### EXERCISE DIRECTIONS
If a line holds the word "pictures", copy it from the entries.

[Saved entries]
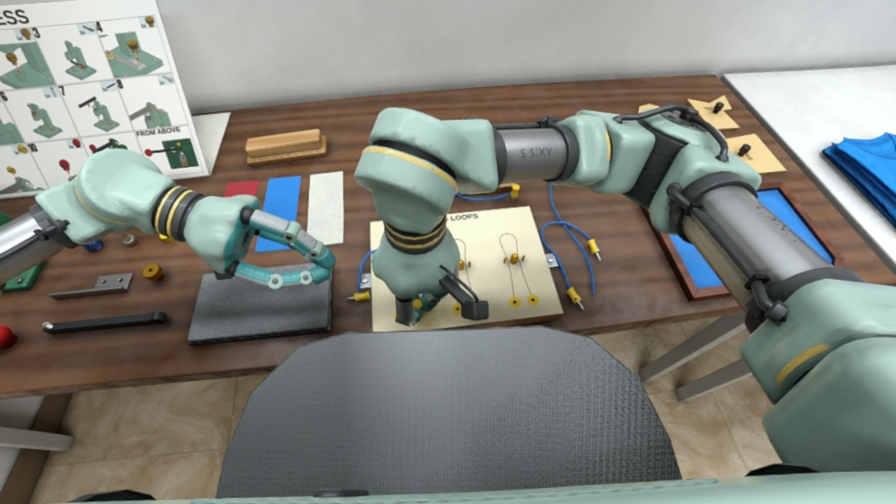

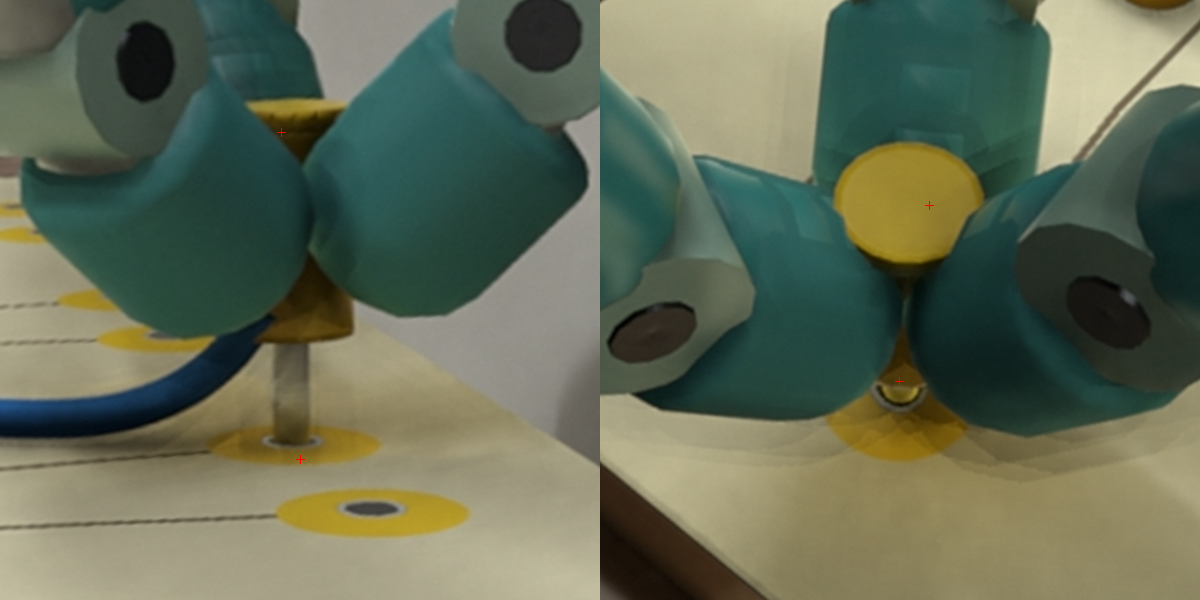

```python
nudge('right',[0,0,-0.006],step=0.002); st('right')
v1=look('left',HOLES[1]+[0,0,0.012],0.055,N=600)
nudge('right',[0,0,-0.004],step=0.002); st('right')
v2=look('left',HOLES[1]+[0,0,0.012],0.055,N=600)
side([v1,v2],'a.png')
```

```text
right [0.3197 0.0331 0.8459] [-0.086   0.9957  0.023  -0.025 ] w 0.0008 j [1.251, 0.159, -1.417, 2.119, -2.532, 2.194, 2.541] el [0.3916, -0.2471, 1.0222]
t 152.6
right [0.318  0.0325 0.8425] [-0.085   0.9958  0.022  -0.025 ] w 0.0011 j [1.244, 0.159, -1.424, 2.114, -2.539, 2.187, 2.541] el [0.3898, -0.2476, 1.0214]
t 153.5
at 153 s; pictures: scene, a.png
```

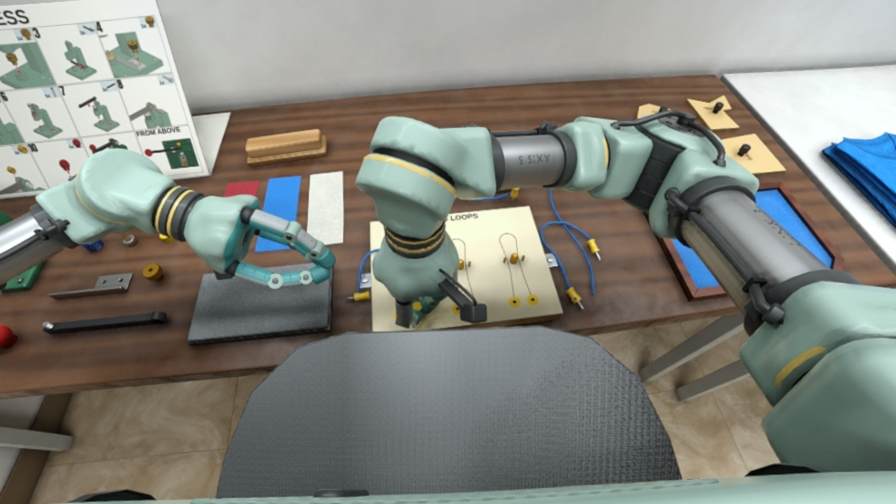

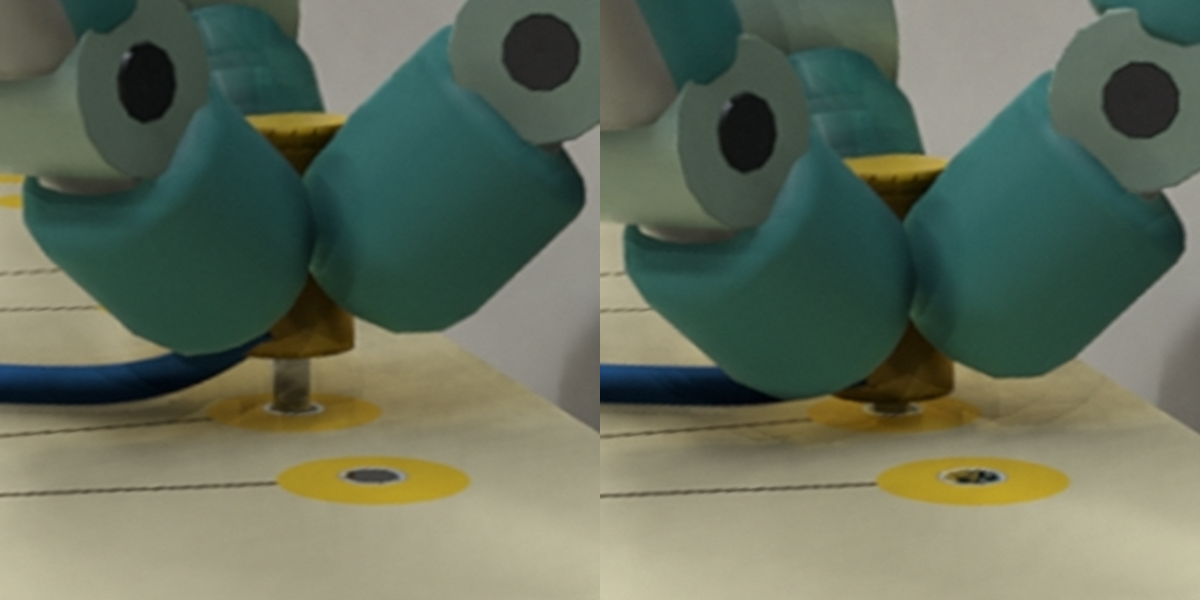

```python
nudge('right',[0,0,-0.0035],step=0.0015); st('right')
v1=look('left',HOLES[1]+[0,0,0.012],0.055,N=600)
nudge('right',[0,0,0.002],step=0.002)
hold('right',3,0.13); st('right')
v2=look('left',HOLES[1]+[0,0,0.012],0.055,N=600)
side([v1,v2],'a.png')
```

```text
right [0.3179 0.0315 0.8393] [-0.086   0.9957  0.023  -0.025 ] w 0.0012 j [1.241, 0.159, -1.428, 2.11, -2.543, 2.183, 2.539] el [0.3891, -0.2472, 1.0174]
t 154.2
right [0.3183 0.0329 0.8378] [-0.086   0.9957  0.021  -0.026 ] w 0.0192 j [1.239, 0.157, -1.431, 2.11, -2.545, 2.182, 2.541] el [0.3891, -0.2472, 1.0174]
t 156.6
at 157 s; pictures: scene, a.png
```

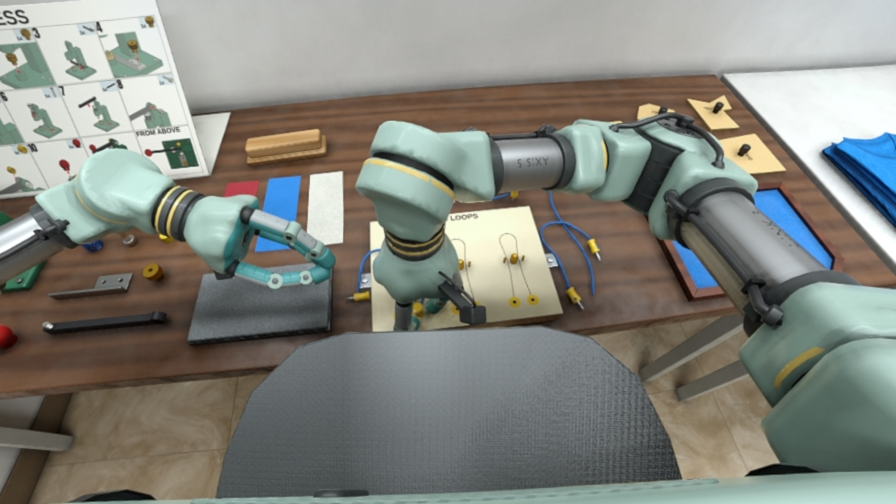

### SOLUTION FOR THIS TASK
at 153 s; pictures: scene, a.png
at 157 s; pictures: scene, a.png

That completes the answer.